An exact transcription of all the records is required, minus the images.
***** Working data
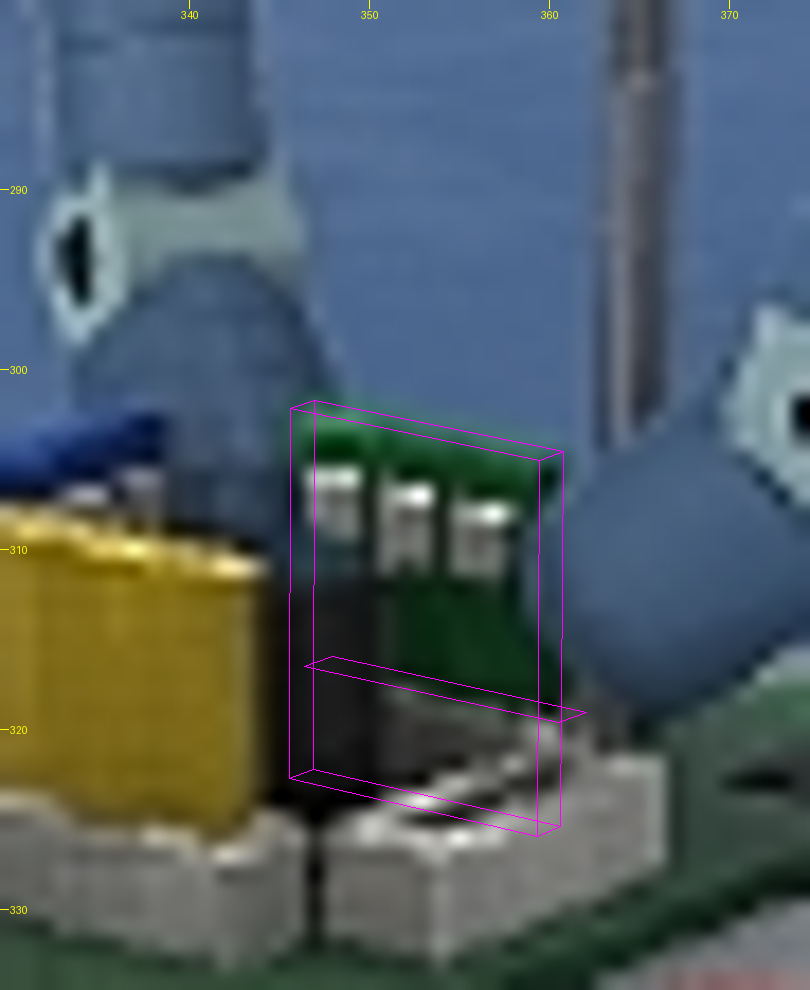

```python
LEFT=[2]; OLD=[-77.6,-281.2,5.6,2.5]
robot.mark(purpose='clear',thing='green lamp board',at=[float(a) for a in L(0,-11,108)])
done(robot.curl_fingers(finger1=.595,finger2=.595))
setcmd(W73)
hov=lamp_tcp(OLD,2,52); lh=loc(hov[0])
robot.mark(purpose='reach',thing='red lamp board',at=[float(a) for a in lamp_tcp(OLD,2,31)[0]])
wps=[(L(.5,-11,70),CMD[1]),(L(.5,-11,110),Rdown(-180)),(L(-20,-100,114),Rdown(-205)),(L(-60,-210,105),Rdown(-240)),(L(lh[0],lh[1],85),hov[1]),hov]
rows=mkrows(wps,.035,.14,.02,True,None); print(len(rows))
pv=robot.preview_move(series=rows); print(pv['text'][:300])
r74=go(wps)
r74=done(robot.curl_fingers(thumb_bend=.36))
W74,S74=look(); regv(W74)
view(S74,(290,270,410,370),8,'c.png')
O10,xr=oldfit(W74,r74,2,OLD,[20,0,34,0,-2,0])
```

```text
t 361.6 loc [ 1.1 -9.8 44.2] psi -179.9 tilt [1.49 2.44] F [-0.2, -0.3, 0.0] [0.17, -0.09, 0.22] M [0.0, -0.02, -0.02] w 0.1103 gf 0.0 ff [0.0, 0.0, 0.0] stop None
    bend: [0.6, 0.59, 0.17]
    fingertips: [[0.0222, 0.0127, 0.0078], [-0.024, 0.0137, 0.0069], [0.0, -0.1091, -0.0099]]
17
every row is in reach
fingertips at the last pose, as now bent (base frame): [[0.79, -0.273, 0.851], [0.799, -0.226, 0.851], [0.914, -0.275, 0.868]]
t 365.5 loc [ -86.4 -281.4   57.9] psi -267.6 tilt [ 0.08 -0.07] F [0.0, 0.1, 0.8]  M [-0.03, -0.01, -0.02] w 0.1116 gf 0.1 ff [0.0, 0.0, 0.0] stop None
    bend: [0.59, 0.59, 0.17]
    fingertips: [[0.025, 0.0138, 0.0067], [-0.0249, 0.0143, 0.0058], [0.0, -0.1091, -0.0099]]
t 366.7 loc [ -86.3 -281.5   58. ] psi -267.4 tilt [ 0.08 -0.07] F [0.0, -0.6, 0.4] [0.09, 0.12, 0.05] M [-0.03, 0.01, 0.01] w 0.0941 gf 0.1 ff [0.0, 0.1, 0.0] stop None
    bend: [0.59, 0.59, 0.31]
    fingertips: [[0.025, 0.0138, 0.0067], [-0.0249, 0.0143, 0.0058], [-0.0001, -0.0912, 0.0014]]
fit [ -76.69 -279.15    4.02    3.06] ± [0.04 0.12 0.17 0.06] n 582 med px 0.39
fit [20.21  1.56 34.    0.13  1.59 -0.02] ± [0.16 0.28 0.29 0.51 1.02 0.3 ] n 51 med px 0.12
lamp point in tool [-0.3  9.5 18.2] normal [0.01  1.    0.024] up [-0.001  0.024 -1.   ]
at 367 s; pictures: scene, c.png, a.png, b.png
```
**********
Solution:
```python
LEFT=[2]; OLD=[-77.6,-281.2,5.6,2.5]
robot.mark(purpose='clear',thing='green lamp board',at=[float(a) for a in L(0,-11,108)])
done(robot.curl_fingers(finger1=.595,finger2=.595))
setcmd(W73)
hov=lamp_tcp(OLD,2,52); lh=loc(hov[0])
robot.mark(purpose='reach',thing='red lamp board',at=[float(a) for a in lamp_tcp(OLD,2,31)[0]])
wps=[(L(.5,-11,70),CMD[1]),(L(.5,-11,110),Rdown(-180)),(L(-20,-100,114),Rdown(-205)),(L(-60,-210,105),Rdown(-240)),(L(lh[0],lh[1],85),hov[1]),hov]
rows=mkrows(wps,.035,.14,.02,True,None); print(len(rows))
pv=robot.preview_move(series=rows); print(pv['text'][:300])
r74=go(wps)
r74=done(robot.curl_fingers(thumb_bend=.36))
W74,S74=look(); regv(W74)
view(S74,(290,270,410,370),8,'c.png')
O10,xr=oldfit(W74,r74,2,OLD,[20,0,34,0,-2,0])
```

```text
t 361.6 loc [ 1.1 -9.8 44.2] psi -179.9 tilt [1.49 2.44] F [-0.2, -0.3, 0.0] [0.17, -0.09, 0.22] M [0.0, -0.02, -0.02] w 0.1103 gf 0.0 ff [0.0, 0.0, 0.0] stop None
    bend: [0.6, 0.59, 0.17]
    fingertips: [[0.0222, 0.0127, 0.0078], [-0.024, 0.0137, 0.0069], [0.0, -0.1091, -0.0099]]
17
every row is in reach
fingertips at the last pose, as now bent (base frame): [[0.79, -0.273, 0.851], [0.799, -0.226, 0.851], [0.914, -0.275, 0.868]]
t 365.5 loc [ -86.4 -281.4   57.9] psi -267.6 tilt [ 0.08 -0.07] F [0.0, 0.1, 0.8]  M [-0.03, -0.01, -0.02] w 0.1116 gf 0.1 ff [0.0, 0.0, 0.0] stop None
    bend: [0.59, 0.59, 0.17]
    fingertips: [[0.025, 0.0138, 0.0067], [-0.0249, 0.0143, 0.0058], [0.0, -0.1091, -0.0099]]
t 366.7 loc [ -86.3 -281.5   58. ] psi -267.4 tilt [ 0.08 -0.07] F [0.0, -0.6, 0.4] [0.09, 0.12, 0.05] M [-0.03, 0.01, 0.01] w 0.0941 gf 0.1 ff [0.0, 0.1, 0.0] stop None
    bend: [0.59, 0.59, 0.31]
    fingertips: [[0.025, 0.0138, 0.0067], [-0.0249, 0.0143, 0.0058], [-0.0001, -0.0912, 0.0014]]
fit [ -76.69 -279.15    4.02    3.06] ± [0.04 0.12 0.17 0.06] n 582 med px 0.39
fit [20.21  1.56 34.    0.13  1.59 -0.02] ± [0.16 0.28 0.29 0.51 1.02 0.3 ] n 51 med px 0.12
lamp point in tool [-0.3  9.5 18.2] normal [0.01  1.    0.024] up [-0.001  0.024 -1.   ]
at 367 s; pictures: scene, c.png, a.png, b.png
```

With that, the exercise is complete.